El baño, Prilidiano Pueyrredón, 1865, Museo Nacional de Bellas Artes, Buenos Aires |
No hay nada en esta imagen que no sea redondo. Los pechos plenos, los pezones excitados. Hasta la tina de metal es curvilínea. Y el agua, el agua evidentemente tibia, es un velo que desvela.
Sabemos, porque nos lo han dicho, que es La Mulata, aunque la blancura de la piel desmienta el apodo. De todos modos, es la criada de Prilidiano Pueyrredón (1823/1870). La tina no es suya (las bañeras no son para las fámulas), sino de su patrón. Comunidad de los cuerpos, entonces.
Lo cierto es que el pintor ha querido identificar a su modelo. Y, dicen los que saben, poner una cabeza individual sobre un cuerpo desnudo rompe las reglas del desnudo clásico. El cuerpo ya no es el de una diosa, sino el cuerpo puramente carnal.
Dicen también que esta transgresión realista de Pueyrredón fue posible porque el cuadro nunca salió del taller sino hasta su muerte. Era un retrato de entrecasa, tal vez para los amigos. En ese caso, El baño es también un modo fanfarrón de mostrar a la mujer propia.

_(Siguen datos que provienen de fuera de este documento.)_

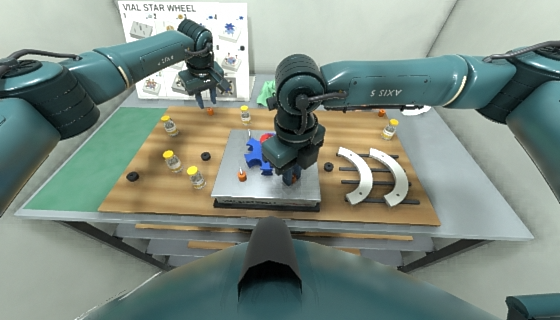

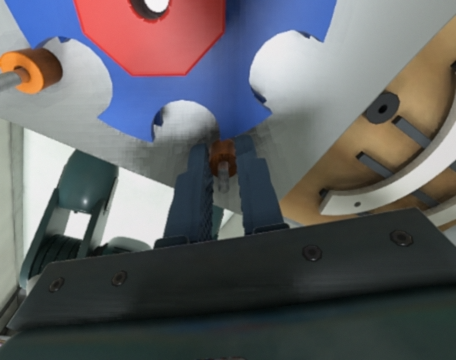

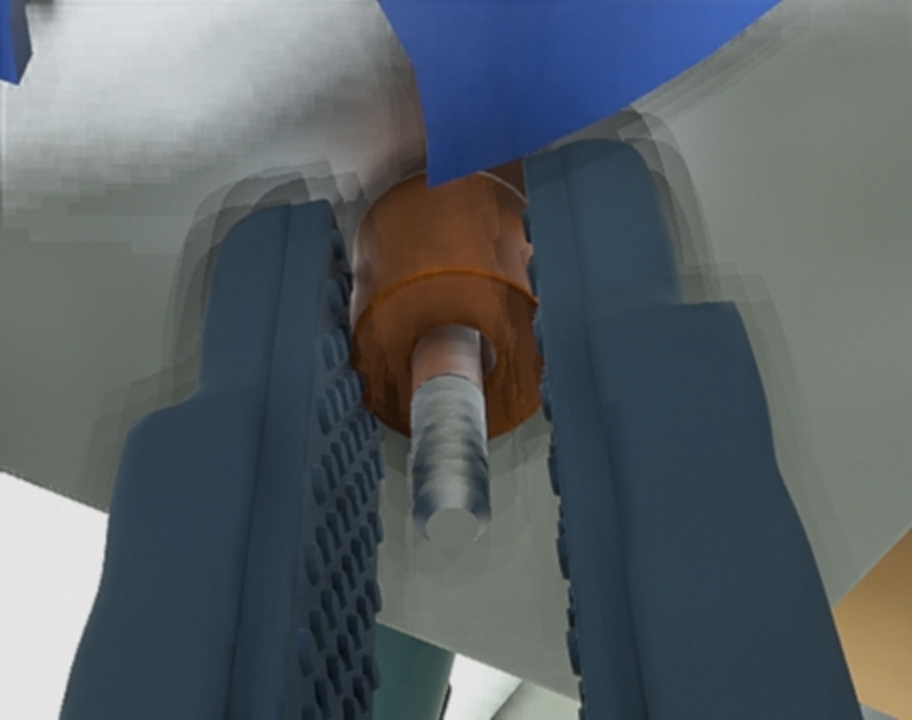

Pero el cuerpo desnudo es lo de menos. Lo que importa es el desparpajo de esa mirada a alguien fuera del cuadro. Esa mirada es un enigma porque denota que hay algo significativo que no podemos ver. ¿Cuál es el destinatario de esa mirada? No Prilidiano, puesto que él es el que pinta. Es Otro. En este triángulo de miradas está la potencia erótica de este cuadro.